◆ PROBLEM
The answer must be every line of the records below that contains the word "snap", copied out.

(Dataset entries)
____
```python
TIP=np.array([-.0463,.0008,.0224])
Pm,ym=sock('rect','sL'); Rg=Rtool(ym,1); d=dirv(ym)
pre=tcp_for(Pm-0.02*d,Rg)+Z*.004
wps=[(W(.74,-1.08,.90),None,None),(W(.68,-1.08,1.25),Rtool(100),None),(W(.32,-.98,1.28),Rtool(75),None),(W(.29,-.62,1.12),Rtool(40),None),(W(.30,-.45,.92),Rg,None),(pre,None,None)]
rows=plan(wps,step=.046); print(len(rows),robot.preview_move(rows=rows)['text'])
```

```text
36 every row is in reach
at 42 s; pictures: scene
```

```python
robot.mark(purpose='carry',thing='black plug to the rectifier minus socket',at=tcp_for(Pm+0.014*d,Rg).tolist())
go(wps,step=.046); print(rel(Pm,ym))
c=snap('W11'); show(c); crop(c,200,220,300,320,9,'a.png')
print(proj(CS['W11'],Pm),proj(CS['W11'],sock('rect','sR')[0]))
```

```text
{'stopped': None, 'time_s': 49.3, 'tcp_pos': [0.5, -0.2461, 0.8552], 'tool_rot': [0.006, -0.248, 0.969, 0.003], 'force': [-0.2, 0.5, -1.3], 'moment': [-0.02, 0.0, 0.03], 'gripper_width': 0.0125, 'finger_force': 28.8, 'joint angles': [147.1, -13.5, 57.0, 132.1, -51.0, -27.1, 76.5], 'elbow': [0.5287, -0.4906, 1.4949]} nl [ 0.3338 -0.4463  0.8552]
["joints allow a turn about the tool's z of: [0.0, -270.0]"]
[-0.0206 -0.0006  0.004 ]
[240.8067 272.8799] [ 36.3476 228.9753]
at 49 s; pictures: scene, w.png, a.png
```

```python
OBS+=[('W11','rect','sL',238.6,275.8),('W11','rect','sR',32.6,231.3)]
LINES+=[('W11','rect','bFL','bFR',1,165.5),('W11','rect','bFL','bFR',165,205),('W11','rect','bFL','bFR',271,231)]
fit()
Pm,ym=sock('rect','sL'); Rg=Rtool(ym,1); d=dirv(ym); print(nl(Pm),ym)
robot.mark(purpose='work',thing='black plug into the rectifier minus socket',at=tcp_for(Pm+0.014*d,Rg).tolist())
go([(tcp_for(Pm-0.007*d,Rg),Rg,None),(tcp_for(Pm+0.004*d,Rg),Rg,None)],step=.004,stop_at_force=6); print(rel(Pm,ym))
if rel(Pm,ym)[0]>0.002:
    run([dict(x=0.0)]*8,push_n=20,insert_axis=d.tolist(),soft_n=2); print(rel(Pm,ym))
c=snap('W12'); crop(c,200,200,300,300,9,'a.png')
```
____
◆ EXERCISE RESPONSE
c=snap('W11'); show(c); crop(c,200,220,300,320,9,'a.png')
c=snap('W12'); crop(c,200,200,300,300,9,'a.png')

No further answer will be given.